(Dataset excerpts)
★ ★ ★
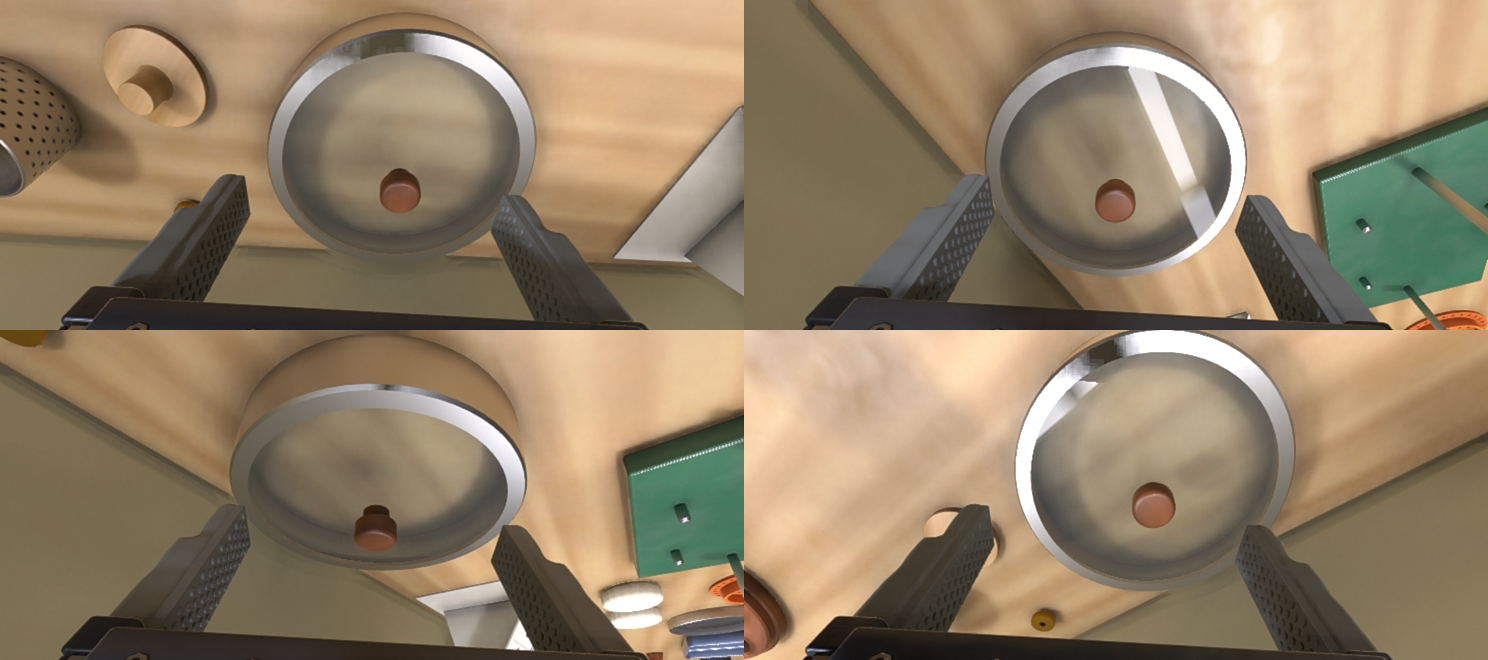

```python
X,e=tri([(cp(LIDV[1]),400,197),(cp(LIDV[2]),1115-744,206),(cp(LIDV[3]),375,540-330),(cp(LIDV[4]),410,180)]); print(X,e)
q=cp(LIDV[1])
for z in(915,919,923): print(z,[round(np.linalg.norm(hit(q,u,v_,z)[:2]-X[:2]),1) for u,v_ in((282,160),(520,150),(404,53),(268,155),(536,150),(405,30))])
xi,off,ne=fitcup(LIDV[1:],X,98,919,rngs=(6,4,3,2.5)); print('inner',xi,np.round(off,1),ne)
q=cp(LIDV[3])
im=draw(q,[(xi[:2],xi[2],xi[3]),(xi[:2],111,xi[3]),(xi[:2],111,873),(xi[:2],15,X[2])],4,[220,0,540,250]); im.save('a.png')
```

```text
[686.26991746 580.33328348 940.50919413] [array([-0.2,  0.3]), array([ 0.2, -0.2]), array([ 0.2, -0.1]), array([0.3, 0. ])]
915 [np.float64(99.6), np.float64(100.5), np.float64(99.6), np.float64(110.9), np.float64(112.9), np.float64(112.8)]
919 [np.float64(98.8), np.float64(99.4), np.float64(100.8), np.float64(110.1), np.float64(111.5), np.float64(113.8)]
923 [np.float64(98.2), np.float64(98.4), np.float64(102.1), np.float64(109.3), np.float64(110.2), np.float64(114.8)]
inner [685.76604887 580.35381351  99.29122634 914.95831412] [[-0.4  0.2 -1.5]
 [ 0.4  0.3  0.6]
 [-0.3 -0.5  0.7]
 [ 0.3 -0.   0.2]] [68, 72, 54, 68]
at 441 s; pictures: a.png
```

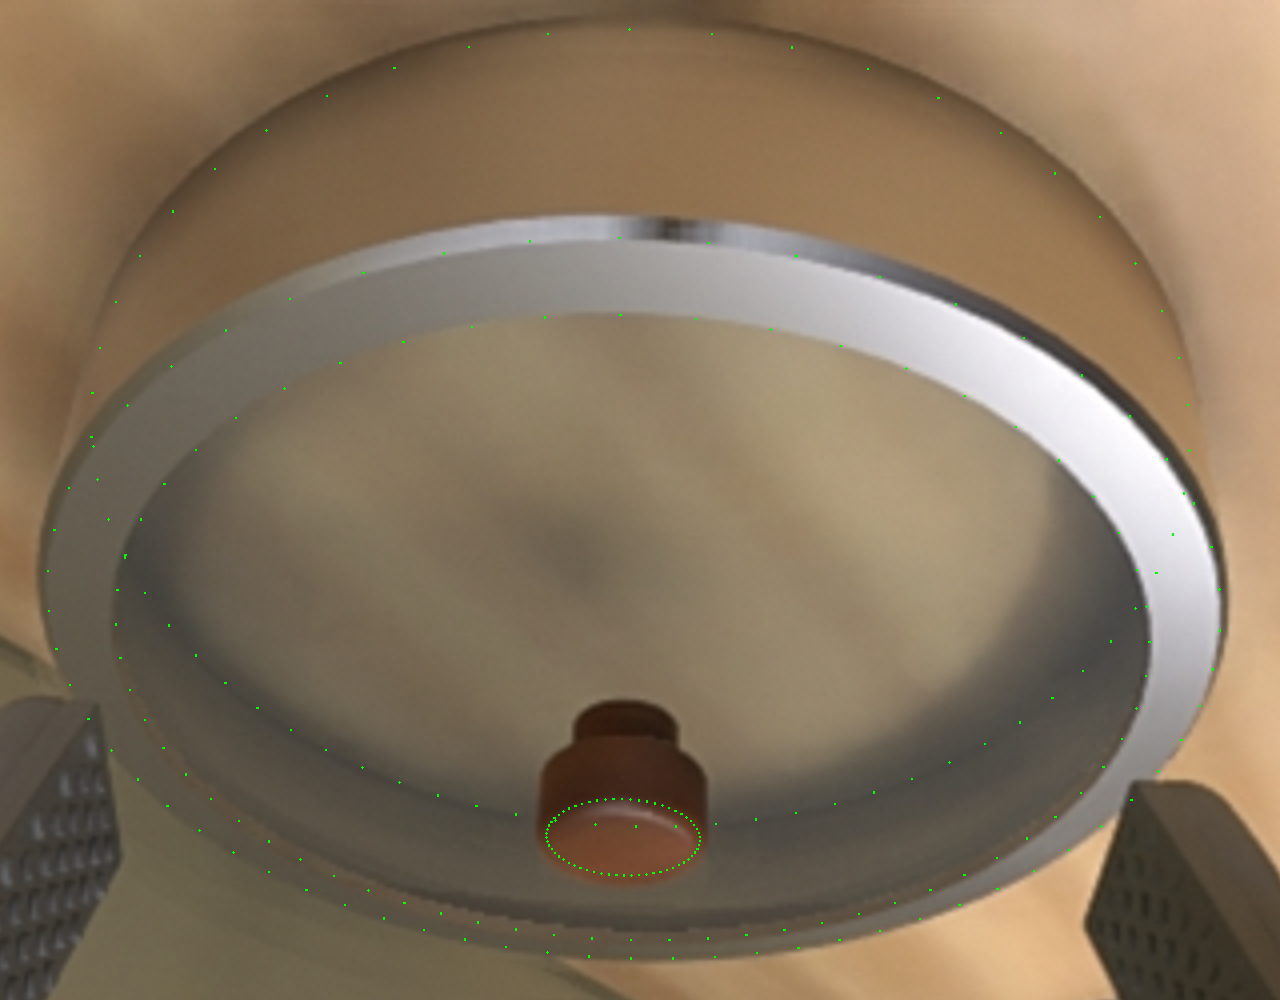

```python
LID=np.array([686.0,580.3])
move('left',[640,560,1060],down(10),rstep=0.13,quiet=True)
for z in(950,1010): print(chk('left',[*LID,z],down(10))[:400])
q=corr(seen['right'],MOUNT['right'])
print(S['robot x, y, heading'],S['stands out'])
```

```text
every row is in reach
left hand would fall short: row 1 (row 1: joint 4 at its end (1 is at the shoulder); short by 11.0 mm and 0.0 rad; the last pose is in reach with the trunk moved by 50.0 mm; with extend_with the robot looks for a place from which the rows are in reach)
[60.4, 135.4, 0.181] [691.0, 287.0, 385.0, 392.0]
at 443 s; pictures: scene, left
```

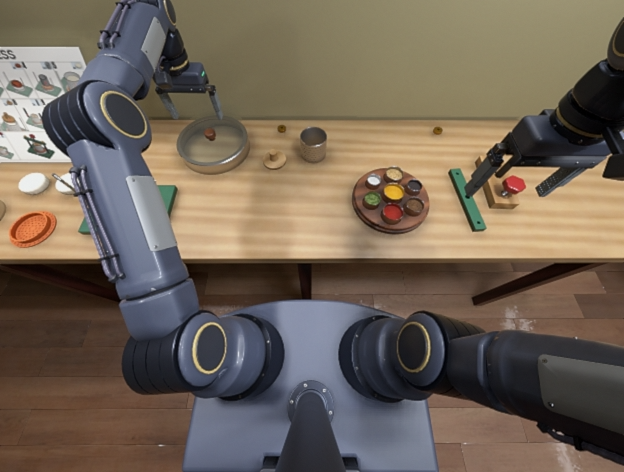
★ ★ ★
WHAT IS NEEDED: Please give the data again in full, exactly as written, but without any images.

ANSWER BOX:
```python
X,e=tri([(cp(LIDV[1]),400,197),(cp(LIDV[2]),1115-744,206),(cp(LIDV[3]),375,540-330),(cp(LIDV[4]),410,180)]); print(X,e)
q=cp(LIDV[1])
for z in(915,919,923): print(z,[round(np.linalg.norm(hit(q,u,v_,z)[:2]-X[:2]),1) for u,v_ in((282,160),(520,150),(404,53),(268,155),(536,150),(405,30))])
xi,off,ne=fitcup(LIDV[1:],X,98,919,rngs=(6,4,3,2.5)); print('inner',xi,np.round(off,1),ne)
q=cp(LIDV[3])
im=draw(q,[(xi[:2],xi[2],xi[3]),(xi[:2],111,xi[3]),(xi[:2],111,873),(xi[:2],15,X[2])],4,[220,0,540,250]); im.save('a.png')
```

```text
[686.26991746 580.33328348 940.50919413] [array([-0.2,  0.3]), array([ 0.2, -0.2]), array([ 0.2, -0.1]), array([0.3, 0. ])]
915 [np.float64(99.6), np.float64(100.5), np.float64(99.6), np.float64(110.9), np.float64(112.9), np.float64(112.8)]
919 [np.float64(98.8), np.float64(99.4), np.float64(100.8), np.float64(110.1), np.float64(111.5), np.float64(113.8)]
923 [np.float64(98.2), np.float64(98.4), np.float64(102.1), np.float64(109.3), np.float64(110.2), np.float64(114.8)]
inner [685.76604887 580.35381351  99.29122634 914.95831412] [[-0.4  0.2 -1.5]
 [ 0.4  0.3  0.6]
 [-0.3 -0.5  0.7]
 [ 0.3 -0.   0.2]] [68, 72, 54, 68]
at 441 s; pictures: a.png
```


```python
LID=np.array([686.0,580.3])
move('left',[640,560,1060],down(10),rstep=0.13,quiet=True)
for z in(950,1010): print(chk('left',[*LID,z],down(10))[:400])
q=corr(seen['right'],MOUNT['right'])
print(S['robot x, y, heading'],S['stands out'])
```

```text
every row is in reach
left hand would fall short: row 1 (row 1: joint 4 at its end (1 is at the shoulder); short by 11.0 mm and 0.0 rad; the last pose is in reach with the trunk moved by 50.0 mm; with extend_with the robot looks for a place from which the rows are in reach)
[60.4, 135.4, 0.181] [691.0, 287.0, 385.0, 392.0]
at 443 s; pictures: scene, left
```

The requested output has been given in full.